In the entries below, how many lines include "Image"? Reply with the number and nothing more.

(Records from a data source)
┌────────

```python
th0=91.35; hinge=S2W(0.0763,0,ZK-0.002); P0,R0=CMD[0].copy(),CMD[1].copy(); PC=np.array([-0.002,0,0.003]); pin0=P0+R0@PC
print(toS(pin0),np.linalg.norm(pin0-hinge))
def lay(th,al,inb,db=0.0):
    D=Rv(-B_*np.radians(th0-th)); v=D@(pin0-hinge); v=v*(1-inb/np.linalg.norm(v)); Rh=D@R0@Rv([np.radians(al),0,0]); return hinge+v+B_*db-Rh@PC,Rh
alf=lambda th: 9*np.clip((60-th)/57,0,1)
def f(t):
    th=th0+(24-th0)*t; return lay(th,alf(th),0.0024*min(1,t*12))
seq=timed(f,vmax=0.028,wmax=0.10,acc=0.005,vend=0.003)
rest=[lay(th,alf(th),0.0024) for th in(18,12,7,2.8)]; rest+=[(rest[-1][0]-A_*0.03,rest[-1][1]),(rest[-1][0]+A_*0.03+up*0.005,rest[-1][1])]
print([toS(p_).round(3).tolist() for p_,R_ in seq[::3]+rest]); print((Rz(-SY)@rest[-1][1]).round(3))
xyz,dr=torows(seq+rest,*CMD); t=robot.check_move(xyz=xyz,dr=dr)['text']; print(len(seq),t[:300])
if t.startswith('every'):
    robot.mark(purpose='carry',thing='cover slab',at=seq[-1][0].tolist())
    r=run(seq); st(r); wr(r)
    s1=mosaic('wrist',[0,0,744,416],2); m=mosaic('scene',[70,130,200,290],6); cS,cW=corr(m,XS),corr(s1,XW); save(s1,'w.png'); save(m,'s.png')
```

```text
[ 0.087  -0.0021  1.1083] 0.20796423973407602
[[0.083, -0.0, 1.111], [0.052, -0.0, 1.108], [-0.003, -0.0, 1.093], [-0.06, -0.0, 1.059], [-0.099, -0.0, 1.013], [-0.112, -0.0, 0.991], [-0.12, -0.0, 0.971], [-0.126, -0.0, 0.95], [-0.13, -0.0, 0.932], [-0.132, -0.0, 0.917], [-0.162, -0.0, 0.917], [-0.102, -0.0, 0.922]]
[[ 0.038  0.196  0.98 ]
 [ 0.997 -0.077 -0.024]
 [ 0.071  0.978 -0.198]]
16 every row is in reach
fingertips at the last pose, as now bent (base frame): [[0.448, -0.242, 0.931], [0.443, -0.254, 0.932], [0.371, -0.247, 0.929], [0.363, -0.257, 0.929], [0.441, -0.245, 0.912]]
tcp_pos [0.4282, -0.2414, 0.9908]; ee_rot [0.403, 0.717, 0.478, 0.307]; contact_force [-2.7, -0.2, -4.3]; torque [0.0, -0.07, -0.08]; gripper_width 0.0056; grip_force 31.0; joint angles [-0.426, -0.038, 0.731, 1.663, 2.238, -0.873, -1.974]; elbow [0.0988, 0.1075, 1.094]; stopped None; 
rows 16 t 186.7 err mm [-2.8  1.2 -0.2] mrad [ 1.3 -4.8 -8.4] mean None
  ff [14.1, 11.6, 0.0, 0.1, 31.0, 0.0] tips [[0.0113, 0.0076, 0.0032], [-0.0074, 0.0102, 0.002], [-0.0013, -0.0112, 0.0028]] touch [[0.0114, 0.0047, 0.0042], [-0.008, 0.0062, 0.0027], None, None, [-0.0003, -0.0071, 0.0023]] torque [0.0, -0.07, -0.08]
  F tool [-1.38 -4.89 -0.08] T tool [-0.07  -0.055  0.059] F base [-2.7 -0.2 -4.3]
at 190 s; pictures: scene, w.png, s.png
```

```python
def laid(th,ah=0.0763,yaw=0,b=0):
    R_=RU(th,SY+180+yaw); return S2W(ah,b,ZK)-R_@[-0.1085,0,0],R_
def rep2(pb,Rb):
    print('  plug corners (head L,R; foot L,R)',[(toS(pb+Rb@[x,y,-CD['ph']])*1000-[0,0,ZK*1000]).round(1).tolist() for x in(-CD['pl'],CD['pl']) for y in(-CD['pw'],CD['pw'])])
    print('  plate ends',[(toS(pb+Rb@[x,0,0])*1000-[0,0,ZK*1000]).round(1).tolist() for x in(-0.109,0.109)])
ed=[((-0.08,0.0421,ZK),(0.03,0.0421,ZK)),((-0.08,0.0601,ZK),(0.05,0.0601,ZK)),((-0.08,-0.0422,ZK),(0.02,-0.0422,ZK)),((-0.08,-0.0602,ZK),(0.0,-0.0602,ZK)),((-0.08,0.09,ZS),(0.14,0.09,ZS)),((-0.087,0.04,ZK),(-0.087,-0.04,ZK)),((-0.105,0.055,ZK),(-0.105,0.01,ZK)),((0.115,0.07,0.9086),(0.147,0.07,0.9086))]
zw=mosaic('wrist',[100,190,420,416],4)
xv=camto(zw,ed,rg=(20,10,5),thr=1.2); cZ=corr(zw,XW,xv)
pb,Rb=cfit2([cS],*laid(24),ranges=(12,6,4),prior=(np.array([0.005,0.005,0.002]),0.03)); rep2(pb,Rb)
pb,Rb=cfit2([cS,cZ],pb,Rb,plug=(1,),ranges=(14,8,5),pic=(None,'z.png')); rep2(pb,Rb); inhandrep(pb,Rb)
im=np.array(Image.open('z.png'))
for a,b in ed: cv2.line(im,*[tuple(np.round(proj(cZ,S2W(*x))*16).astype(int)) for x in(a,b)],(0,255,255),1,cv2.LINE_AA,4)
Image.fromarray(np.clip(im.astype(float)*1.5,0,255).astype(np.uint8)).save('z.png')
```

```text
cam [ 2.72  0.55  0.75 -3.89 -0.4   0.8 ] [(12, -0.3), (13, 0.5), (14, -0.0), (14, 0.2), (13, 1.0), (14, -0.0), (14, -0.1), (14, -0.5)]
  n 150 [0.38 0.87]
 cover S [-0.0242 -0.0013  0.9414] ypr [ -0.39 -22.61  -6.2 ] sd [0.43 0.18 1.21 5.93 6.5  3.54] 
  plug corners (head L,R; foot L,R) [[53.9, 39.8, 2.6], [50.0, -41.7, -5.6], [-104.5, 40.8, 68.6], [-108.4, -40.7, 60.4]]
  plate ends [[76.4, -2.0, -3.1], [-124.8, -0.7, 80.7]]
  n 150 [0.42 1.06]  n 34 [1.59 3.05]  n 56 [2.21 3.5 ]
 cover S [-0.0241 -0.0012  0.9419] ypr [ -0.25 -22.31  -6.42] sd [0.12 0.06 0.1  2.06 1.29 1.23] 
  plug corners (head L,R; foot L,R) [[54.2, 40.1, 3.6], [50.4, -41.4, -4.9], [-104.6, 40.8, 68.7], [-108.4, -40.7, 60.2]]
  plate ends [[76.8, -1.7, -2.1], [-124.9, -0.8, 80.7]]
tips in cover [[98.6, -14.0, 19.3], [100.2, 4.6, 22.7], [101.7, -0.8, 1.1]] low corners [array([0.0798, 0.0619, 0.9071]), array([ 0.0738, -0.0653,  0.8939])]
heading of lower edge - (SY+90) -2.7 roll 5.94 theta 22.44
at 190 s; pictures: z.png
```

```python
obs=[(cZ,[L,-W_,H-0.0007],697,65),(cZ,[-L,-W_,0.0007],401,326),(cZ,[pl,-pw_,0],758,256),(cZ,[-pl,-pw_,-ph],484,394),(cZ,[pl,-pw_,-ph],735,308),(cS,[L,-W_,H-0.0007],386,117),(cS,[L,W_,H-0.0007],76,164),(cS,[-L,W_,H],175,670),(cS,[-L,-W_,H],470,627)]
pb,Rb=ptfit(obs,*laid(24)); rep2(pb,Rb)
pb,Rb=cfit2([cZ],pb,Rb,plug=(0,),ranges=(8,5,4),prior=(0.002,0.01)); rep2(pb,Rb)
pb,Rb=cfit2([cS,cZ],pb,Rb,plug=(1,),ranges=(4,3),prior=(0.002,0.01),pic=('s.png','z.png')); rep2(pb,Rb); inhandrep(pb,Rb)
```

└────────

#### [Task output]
2